でもある時、フェイスブックに日本人の方が部屋の空き情報を投稿されていた。4000クローナ(9万円くらい)で、センター街から自転車で25分、最寄り駅まで徒歩5分だけど、半地下の家だと記載されていた。いいねの数は見るたびに増えていて、とりあえず私はすぐにその家の家主にメールをした。メールはすぐに返ってきて、WhatsAppでやり取りをすることになった。部屋の写真や上の階(地上の家)に住んでいる家主の家族の写真(綺麗そう)を送ってもらい、怪しい点はなさそうだし、何より日本人の方が投稿されていた家なので、内見に行かず(当時ボーンホルム島に住んでいたので行けなかった)そのまま契約書を書いて家を決めた。
デポジットと、2ヶ月分の家賃を一緒にすぐに払えと言われ、デンマークに来て初めての大きな出費だった。
引っ越して来て、家に着くと家主がちょうど仕事終わって返ってきたタイミングで、鍵を渡してくれて部屋まで案内してくれた。
部屋を見るやいなや、汚さと暗さに圧倒され、私こんな場所に住めない絶対に無理、と拒否反応を起こした(まだ家に来て2分も経っていないのに笑)。
蜘蛛がたくさんいて、かび臭くて、埃臭く、本当に汚かった。Wi-Fiも使えるけれど、奥の方の部屋に行くと電波が届かないので、手に携帯を持って地上の方に手を上げながら電波をキャッチして使った。
韓国映画の「パラサイト 半地下の家族」を思い出し、まさしくこれが彼らの住んでいた半地下住宅だと思った。当時は仕事もなく、友達もいなかったので、本当に辛かった。気づいたら泣いているくらい、情緒不安定だった。
でも、少しずつ友達もできてきて、一緒に狭いキッチンで料理を作ったり、映画を見たり、お泊り会をしたりして、半地下でも楽しく過ごせるようになった。
最初は拒絶反応だった家も、だんだんと家っぽくなった。何にもない場所でも、気持ちを上げて自分で楽しんで暮らしてれば、住めば都になるんだなって思った。
まぁそれでもリラックスしきれない自分がいて、家探しは止めなかった。すると友達が住んでいた部屋が空くという情報をもらい、前回の反省を活かして内見に行った。

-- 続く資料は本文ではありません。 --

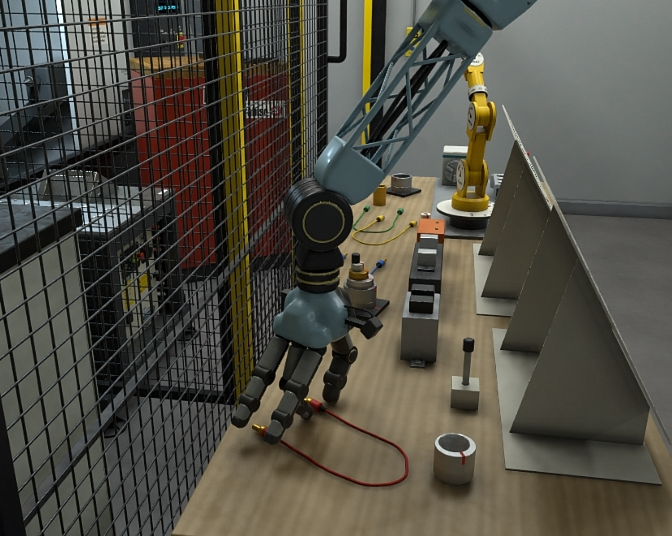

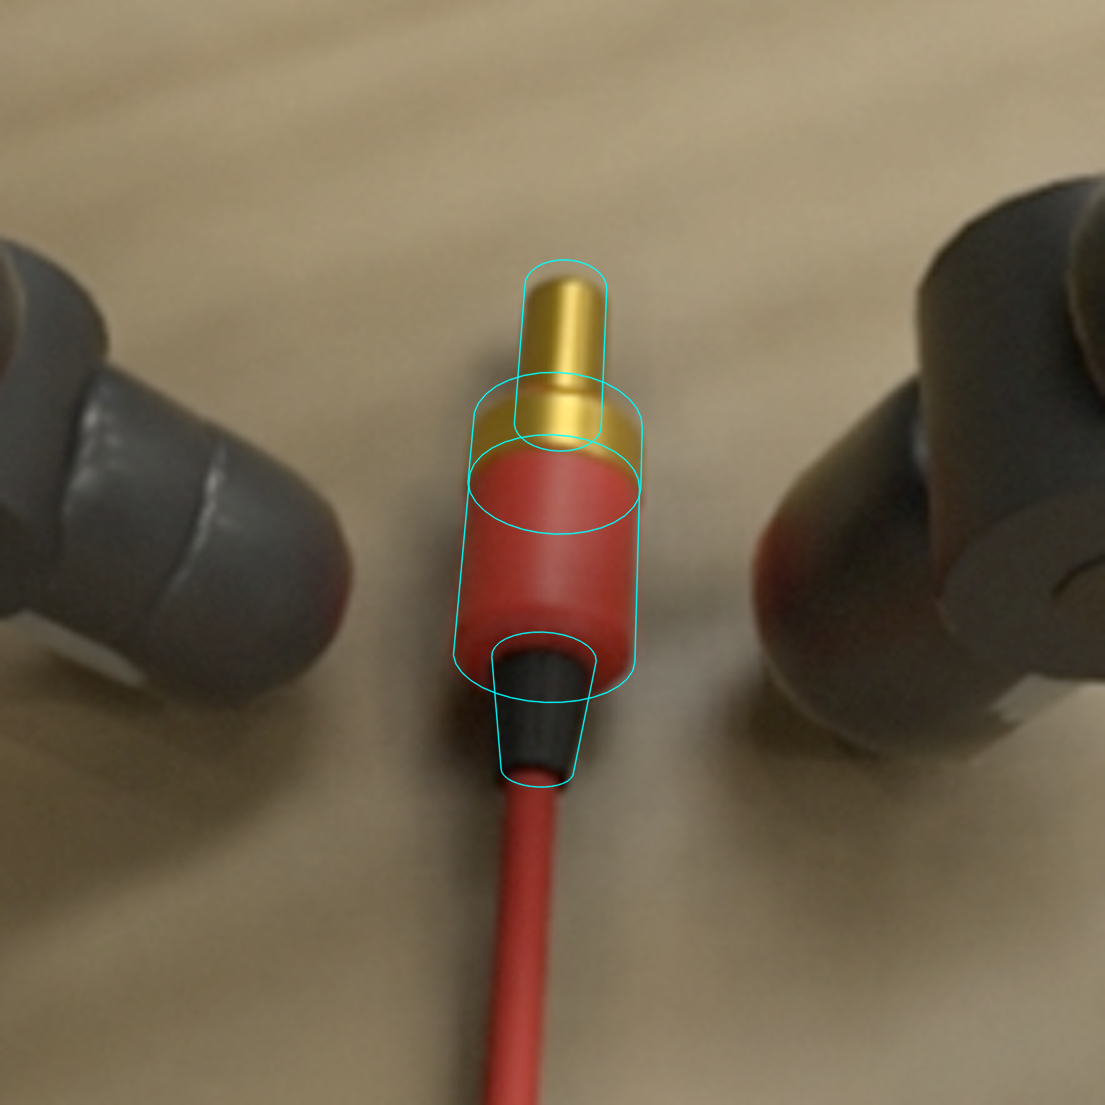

5階の眺めの良いアパートは、センター街から自転車で15分かからないくらいのすごく素敵なアパート。友だちの紹介もあって、6000クローナ(13万円くらい)だけど、なんとか交渉をして、毎週掃除や料理、子どもの世話をするという契約で4500クローナにしてくれるというので、契約書を書いて、無事引越し先が決まった。
結局のところ、コペンハーゲンの家探しは、結局はどれだけコネクションと情報収集能力があるかだなと実感した。
半地下で住んだ経験(4ヶ月)は、人生の中でとても大きなものだった。ちょっとだけ、強くなったと思う。あの場所に住んだからこそ、わかることがあって、小さな幸せを見つける能力を身につけることができた。
パラサイト、半地下生活の終わり。良い思い出である。